O TRITON, também conhecido como Trisis, é uma parte do malware ICS projetado para atingir os controladores do sistema de instrumentos de segurança Triconex (SIS) fabricados pela Schneider Electric e que são usados ??com frequência em instalações de petróleo e gás.

O Sistema Instrumentado de Segurança Triconex é um sistema de controle autônomo que monitora independentemente o desempenho de sistemas críticos e toma ações imediatas automaticamente se um estado perigoso for detectado.
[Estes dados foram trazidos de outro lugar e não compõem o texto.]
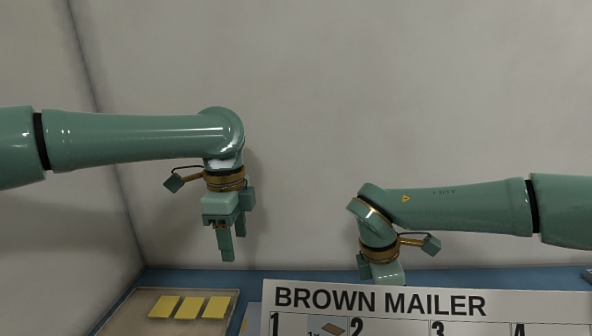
Como malwares de tais capacidades não podem ser criados por um cracker/hackers de computador sem possuir conhecimento necessário dos Sistemas de Controle Industrial (ICS), os pesquisadores acreditam com “alta confiança” que o laboratório de Moscou Central Research Institute of Chemistry and Mechanics (CNIIHM, aka ??????) ajudou os atacantes, apelidados de “TEMP.Veles”, com conhecimento institucional a desenvolver o framework TRITON e testar seus componentes em um ambiente direcionado.
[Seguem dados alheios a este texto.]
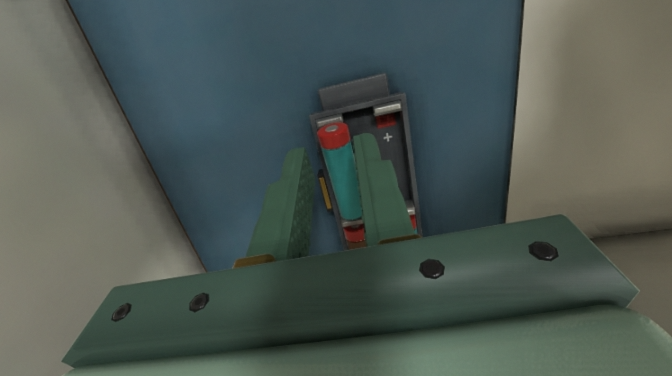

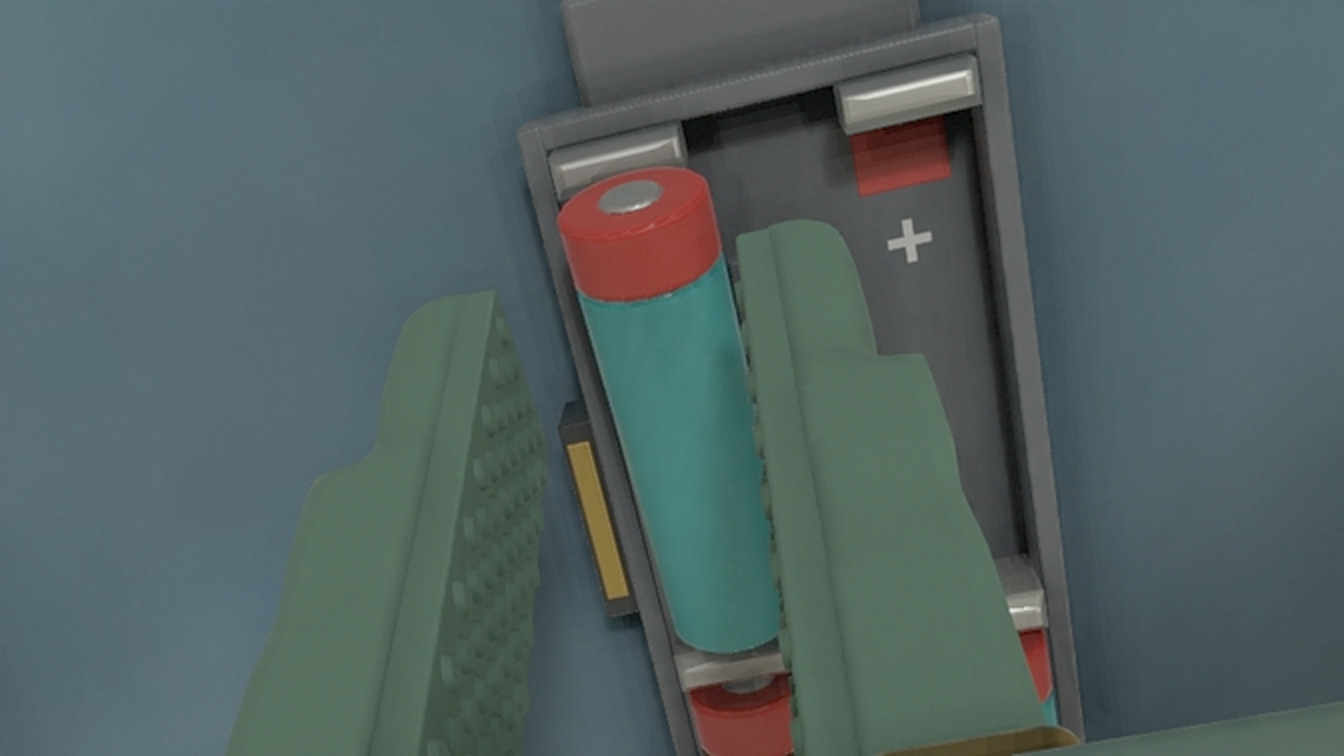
Em um post publicado hoje, a FireEye descobriu várias pistas de atribuição que conectam o desenvolvimento e as atividades de teste do malware Triton ao governo russo, CNIIHM e um ex-professor do CNIIHM.

Um endereço o IP [87.245.143.140] registrado no CNIIHM foi utilizado pelo TEMP.Veles para vários propósitos, incluindo o monitoramento da cobertura de código aberto do TRITON, reconhecimento de rede e atividades maliciosas em apoio à intrusão do TRITON, informou a FireEye ao apontar evidência.

Além disso, os padrões de comportamento observados na atividade do grupo TEMP.Veles também são consistentes com o fuso horário de Moscou, onde o instituto CNIIHM está localizado.

Embora os pesquisadores do CNIIHM possuam experiência em infraestrutura crítica e desenvolvimento de armas e equipamentos militares, a FireEye não reivindicou ou tem nenhuma evidência se o instituto também estava envolvido na implantação do malware Triton na natureza.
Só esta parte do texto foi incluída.